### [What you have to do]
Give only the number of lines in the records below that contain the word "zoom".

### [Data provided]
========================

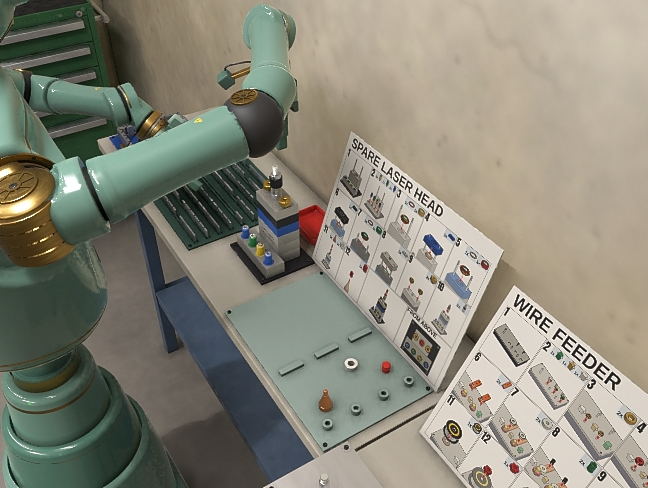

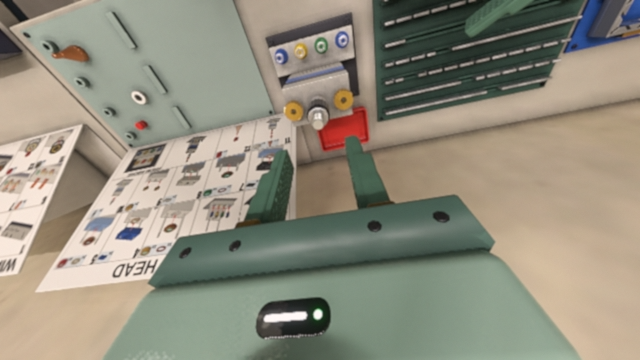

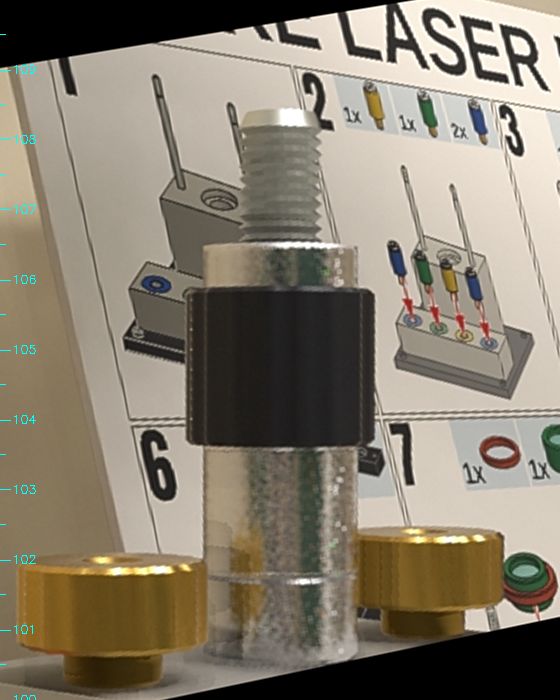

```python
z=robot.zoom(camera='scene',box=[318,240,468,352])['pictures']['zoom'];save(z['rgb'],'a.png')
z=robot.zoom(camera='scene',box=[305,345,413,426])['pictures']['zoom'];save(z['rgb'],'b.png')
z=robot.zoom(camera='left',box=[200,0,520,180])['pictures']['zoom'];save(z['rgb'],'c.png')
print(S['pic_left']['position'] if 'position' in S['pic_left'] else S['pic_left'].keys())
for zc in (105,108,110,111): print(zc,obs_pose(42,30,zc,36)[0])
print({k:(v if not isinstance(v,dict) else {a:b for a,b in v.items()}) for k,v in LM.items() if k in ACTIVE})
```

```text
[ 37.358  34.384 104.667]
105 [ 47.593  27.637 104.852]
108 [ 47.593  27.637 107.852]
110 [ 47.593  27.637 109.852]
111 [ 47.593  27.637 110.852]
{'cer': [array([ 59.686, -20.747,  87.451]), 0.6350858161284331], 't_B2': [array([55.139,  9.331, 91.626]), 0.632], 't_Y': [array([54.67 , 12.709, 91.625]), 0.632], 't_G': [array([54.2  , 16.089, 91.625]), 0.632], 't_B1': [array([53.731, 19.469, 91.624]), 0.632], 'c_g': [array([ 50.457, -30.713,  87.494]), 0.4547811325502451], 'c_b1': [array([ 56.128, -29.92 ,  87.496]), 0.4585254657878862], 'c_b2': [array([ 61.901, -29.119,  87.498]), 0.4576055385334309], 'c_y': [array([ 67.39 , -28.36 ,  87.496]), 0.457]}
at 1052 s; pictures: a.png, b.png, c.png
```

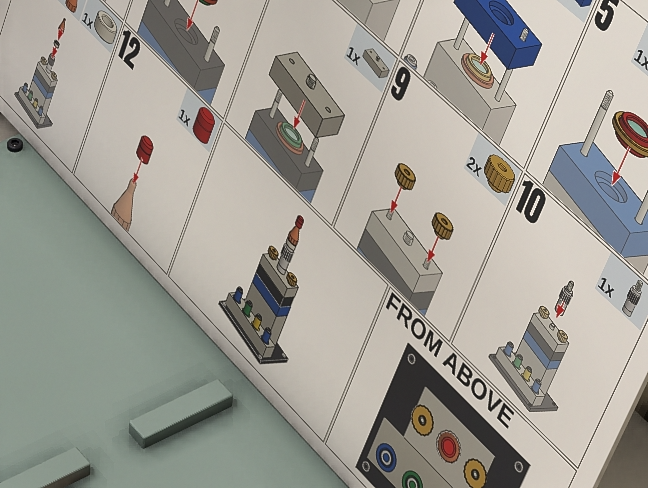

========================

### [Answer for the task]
3